O estudo das representações no âmbito da educação, como já dito, tem funcionado como ferramenta de pesquisas que visam à melhoria do processo de aprendizagem, incidindo sobretudo na análise dos discursos e práticas dos professores, com destaque para as pesquisas de Penin (1989; 1995) na investigação das práticas cotidianas voltadas para a transformação da escola.

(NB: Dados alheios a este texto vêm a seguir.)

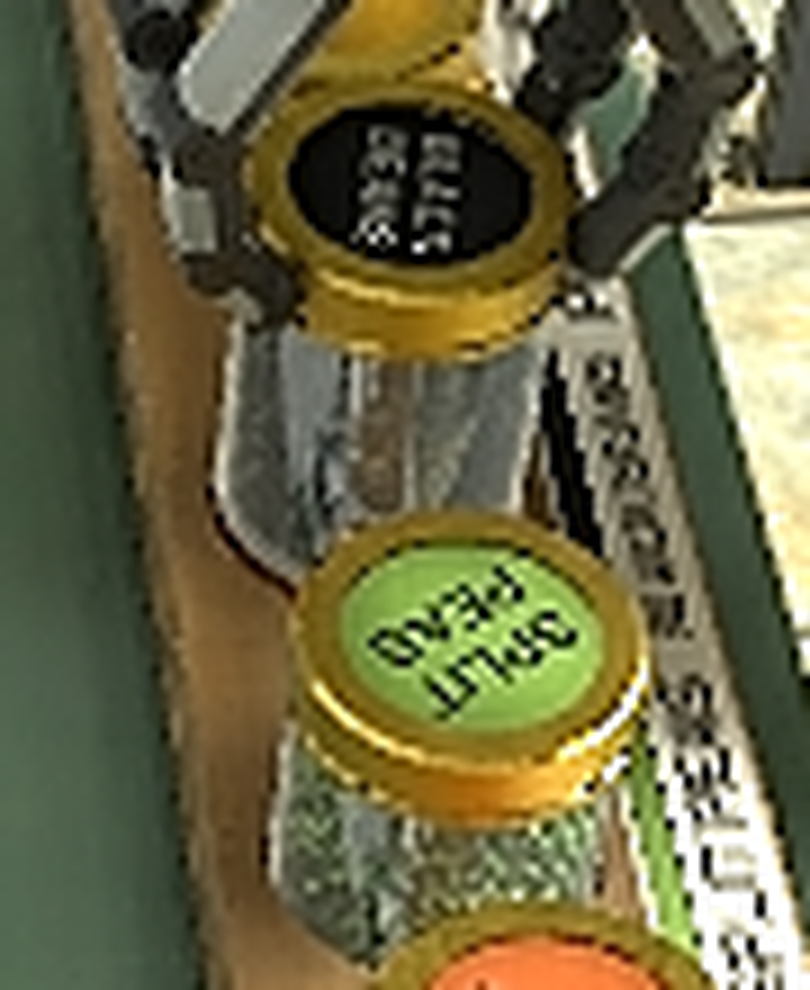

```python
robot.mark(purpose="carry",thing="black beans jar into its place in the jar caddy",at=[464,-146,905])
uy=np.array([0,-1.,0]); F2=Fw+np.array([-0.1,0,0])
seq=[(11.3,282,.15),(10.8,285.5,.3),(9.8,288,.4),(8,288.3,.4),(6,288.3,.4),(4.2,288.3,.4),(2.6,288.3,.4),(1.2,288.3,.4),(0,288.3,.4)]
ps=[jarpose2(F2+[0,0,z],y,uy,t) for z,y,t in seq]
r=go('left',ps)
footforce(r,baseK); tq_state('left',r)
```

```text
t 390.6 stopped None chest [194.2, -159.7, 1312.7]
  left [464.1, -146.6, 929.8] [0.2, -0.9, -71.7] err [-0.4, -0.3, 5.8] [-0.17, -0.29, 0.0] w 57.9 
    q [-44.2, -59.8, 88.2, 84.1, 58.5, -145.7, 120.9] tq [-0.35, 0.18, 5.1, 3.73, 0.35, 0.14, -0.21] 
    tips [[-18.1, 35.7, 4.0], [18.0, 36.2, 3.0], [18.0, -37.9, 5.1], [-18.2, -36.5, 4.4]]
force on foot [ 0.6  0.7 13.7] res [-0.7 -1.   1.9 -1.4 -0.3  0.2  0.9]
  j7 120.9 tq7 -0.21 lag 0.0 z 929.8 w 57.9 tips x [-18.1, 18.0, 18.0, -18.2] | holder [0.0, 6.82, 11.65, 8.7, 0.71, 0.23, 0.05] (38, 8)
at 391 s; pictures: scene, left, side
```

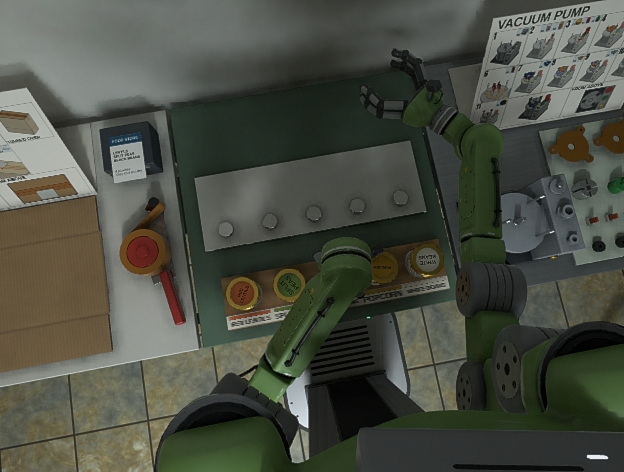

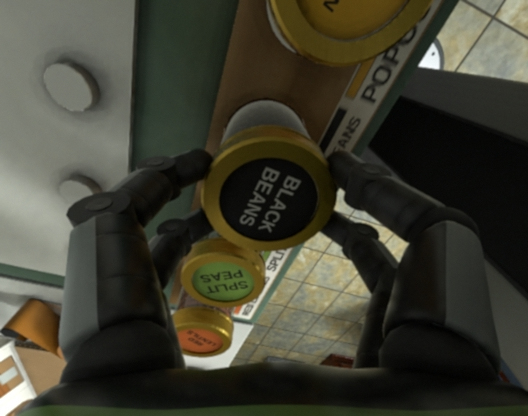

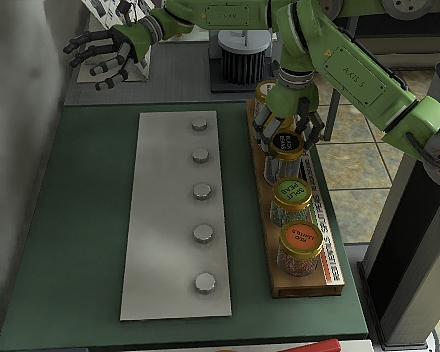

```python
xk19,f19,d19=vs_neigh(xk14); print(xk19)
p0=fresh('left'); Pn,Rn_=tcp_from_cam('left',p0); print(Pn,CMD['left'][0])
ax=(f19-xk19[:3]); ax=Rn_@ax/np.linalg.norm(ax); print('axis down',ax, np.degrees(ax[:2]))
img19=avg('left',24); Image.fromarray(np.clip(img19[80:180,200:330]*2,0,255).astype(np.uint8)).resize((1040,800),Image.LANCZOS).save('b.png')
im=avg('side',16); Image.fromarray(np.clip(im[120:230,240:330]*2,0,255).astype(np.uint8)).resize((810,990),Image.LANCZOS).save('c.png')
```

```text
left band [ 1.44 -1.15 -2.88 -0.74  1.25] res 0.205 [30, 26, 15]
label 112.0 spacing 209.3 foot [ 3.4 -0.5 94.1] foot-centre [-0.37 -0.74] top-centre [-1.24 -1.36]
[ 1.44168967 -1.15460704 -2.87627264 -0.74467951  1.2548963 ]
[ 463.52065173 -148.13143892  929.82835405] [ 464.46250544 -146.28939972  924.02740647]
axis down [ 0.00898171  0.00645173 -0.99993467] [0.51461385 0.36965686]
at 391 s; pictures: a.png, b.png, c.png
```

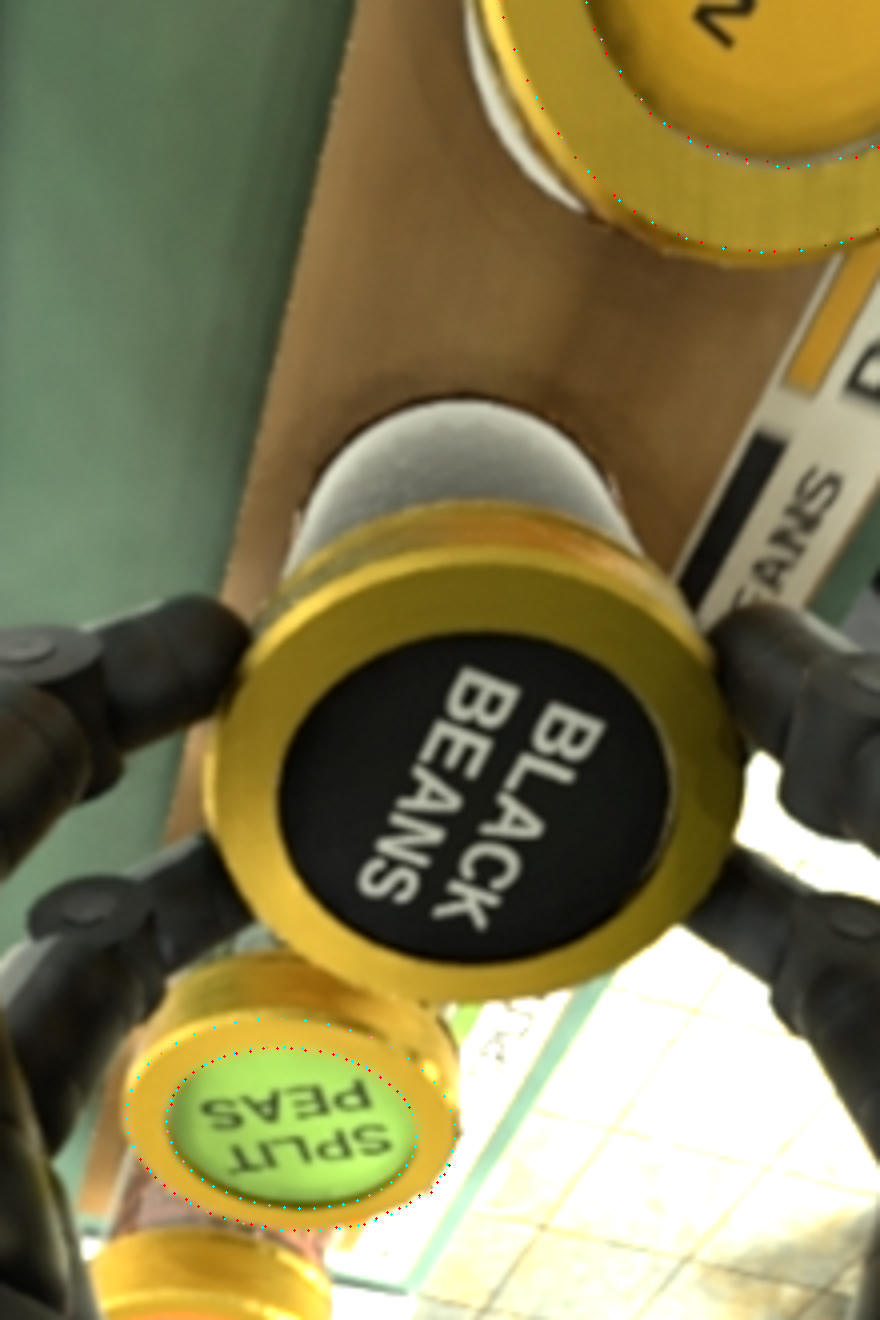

Na prática, as análises das representações pretendem apreender a estrutura discursiva e simbólica das representações sociais através da busca de unidades nucleares de conteúdo e seus respectivos significados e relações com aquilo que foi dito e expresso pelos sujeitos. Trata-se de uma apropriação do que foi selecionado pelo sujeito a respeito da realidade que o circunda, as proposições, as circunstâncias, os objetos da Representação e das formas como o sujeito combina, estrutura e reestrutura esses elementos.

O foco de interesse desta pesquisa são, pois, as Representações docentes que afetam as práticas de ensino de professores do Ensino Médio e que se efetivam no desenvolvimento das competências em leitura e escrita dos alunos. A apreensão de tais Representações se dá pela análise do discurso dos professores das disciplinas que compõem as quatro áreas do conhecimento curricular, que foram entrevistados individualmente e trabalham em uma escola da rede estadual paulista. A presente pesquisa configura-se, pois, na perspectiva de um estudo de caso.

Assim, assumindo a teoria de Lefebvre como referencial que oferece uma possibilidade promissora de análise dos fenômenos educacionais através do estudo das Representações dos agentes inseridos no cotidiano escolar, e entendendo que a obra situa-se para além das representações, a pesquisa consegue chegar à compreensão dos fatos pedagógicos, ressaltando mais uma vez que se trata de um recorte da realidade, as representações dos professores do Ensino Médio neste momento da obra. Não encontramos melhor forma de encerrar este capítulo do que utilizando as palavras de Penin (1995, p.14):

identificar representações parece-me o início de um caminho promissor para o trabalho pedagógico junto ao professor; em seguida, o desvelamento da origem e do sentido dessas representações, confrontando conhecimento sistematizado e saber cotidiano com as formas pessoais de entendimento.